Tuesday, February 20, 2007

Brighton Pier

It's half term at the moment and I went to Brighton yesterday. Karen had to go there for work so I tagged along. The first thing I noticed when I got off the train was that I could hear seagulls. Funny how something so small reminds you of so much. You hear seagulls all the time at home but they are such a foreign concept here. Plus these seagulls were HUGE! They must be eating twice as many chips as Aussie seagulls.

I walked down to the beach and stood on the pebbles and if you closed your eyes, and ignored the freezing wind, you could imagine standing at Mona Vale beach eating lunch with the fire crew on a Sunday afternoon. I'm not a fan of the whole sand thing but pebbles just seems so wrong for the beach. I did manage to find some sand though. Pity it was a beach volleyball court and it was separated from the water by pebbles and a walkway.
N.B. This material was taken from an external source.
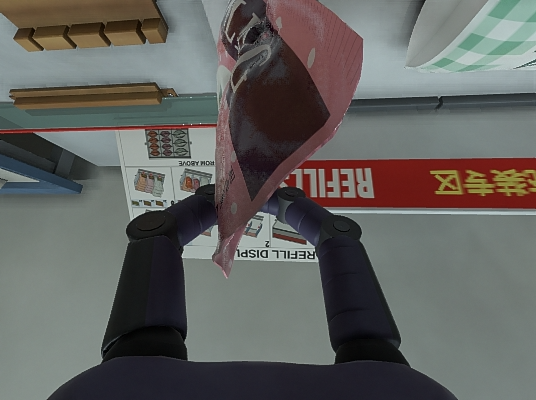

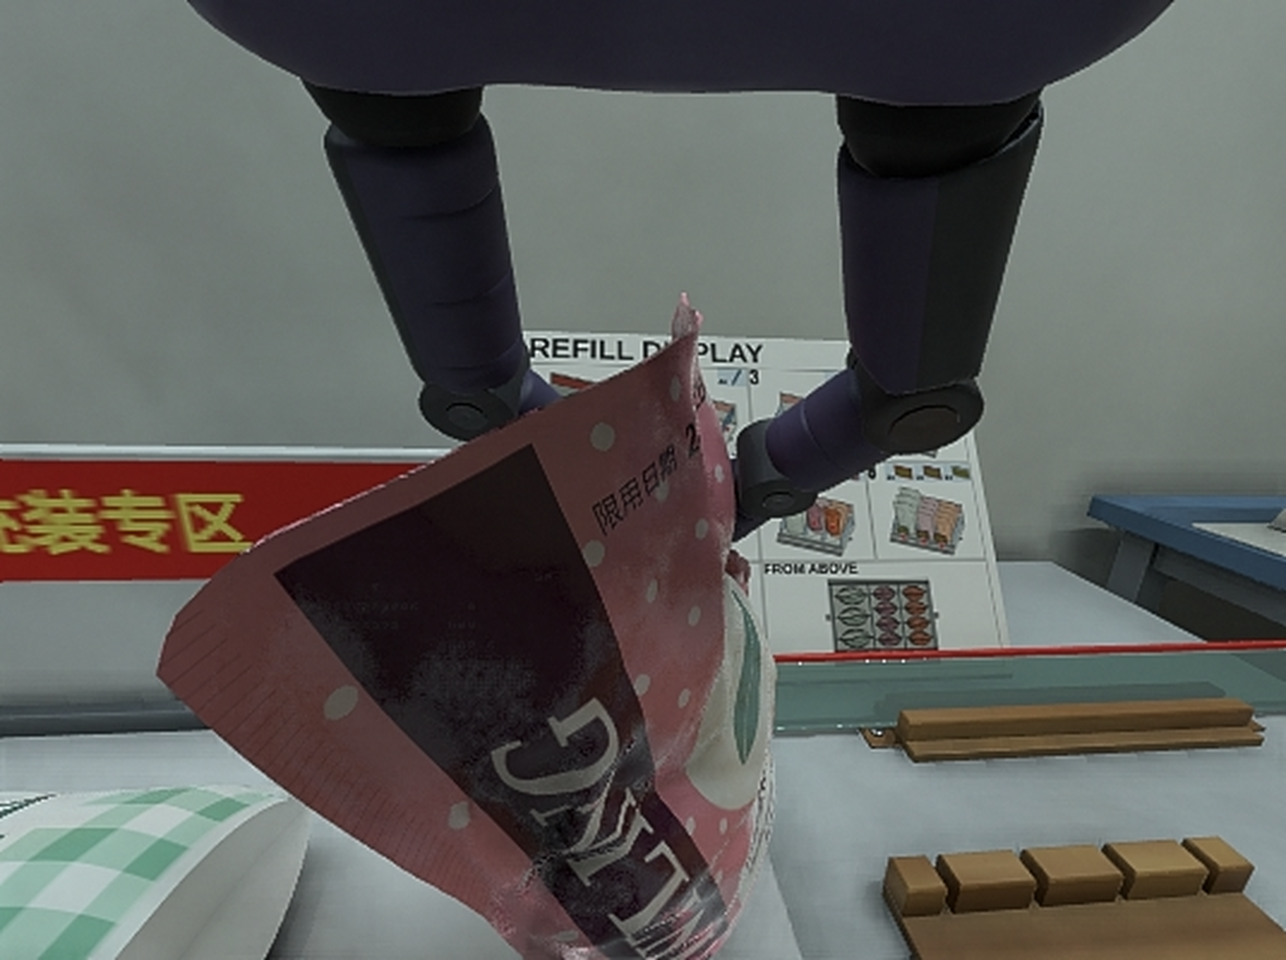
The famous Brighton pier juts out a fair way into the ocean and houses amusement arcades and rides. I popped a few 10p coins into the slots and play a few of the games but didn't win anything. They have a roped off section which houses poker machines for the adults in the same room as the rest of the games for children. The old fogies sit in the poker machine area while their grandkids play the video games not 3m away.

Along the walkway are tiny booths where shops have been for many many years. You can imagine children in the early part of the 1900s running down the wooden planks towards the old lolly shop that stocks every kind of boiled lolly known to man and then some. Plus you can see their mothers following them slowly carrying parisols and wearing long dresses with corsets and bustles and their leather boots tapping along the same planks I walked on (although to be fair some planks were newer than others).
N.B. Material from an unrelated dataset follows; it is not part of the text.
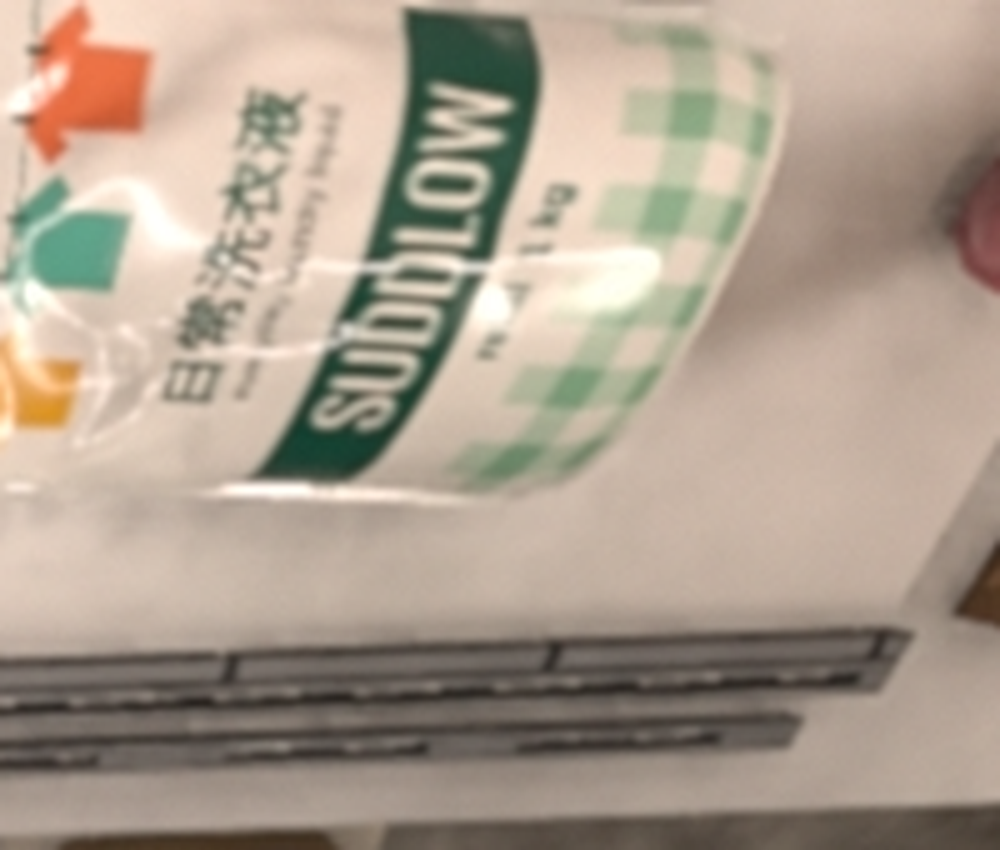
The weather was very overcast and foggy and you couldn't see very far but I overheard a lady saying that there was an old pier futrher around the boardwalk that had fallen into the ocean, so I set off in the direction that she pointed. About ten minutes later I saw the pier emerge from the shrouds of fog and instantly felt sad for it. It must have been a wonderful sight in it's day and now it stands looking charred and black alone in the sea. The bridge that once joined it to the mainland has long since collapsed into the sea. As you walk up to the old pier you are met by the sight of rows of small boats that are pulled up high on the shore for the winter. Hooligans have attacked the fences and pulled them down and there is rubbish and debris all over the place. It just adds to the whole sad atmosphere of the old pier and is a stark contrast to the fun and games of the new pier.
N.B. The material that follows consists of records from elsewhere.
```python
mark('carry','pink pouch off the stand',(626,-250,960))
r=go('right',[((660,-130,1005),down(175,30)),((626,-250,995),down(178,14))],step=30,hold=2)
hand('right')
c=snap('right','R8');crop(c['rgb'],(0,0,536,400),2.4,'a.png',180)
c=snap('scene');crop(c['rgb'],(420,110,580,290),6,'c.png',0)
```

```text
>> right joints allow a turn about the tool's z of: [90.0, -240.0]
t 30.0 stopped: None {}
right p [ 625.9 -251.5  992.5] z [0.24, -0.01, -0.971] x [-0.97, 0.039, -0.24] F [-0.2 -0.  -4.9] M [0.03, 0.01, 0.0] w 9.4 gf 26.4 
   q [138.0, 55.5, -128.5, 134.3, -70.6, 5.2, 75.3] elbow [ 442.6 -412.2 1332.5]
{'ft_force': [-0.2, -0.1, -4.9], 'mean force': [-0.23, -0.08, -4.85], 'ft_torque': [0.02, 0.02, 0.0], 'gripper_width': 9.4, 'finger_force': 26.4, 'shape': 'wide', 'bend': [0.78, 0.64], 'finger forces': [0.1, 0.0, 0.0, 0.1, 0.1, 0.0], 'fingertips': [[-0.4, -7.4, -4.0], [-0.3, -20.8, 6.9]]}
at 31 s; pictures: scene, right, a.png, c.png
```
I also managed to get lost in the labyrinth of small "lanes" that accomodate the small shops of Brighton. It was fabulous to wander through the mix of old antique and jeweller's stores and the newer trendy card and arty shops. All the streets in this area are cobblestoned and you couldn't fit a truck down any of them. In fact I think you would be hard pressed to fit a car down most.

I hope to go back to Brighton during the summer to see the difference between the sleepy village atmosphere in Winter and the vibrant festival town in Summer.

We had another snow day a week and a half ago. This time there was lots more snow and I saw heaps of snowmen popping up on my way to work. The school I taught at looked so peaceful and white when I got there. Pity it didn't stay that way.

Off to Oxford on Thursday and then touring London via the Monopoly board on Friday.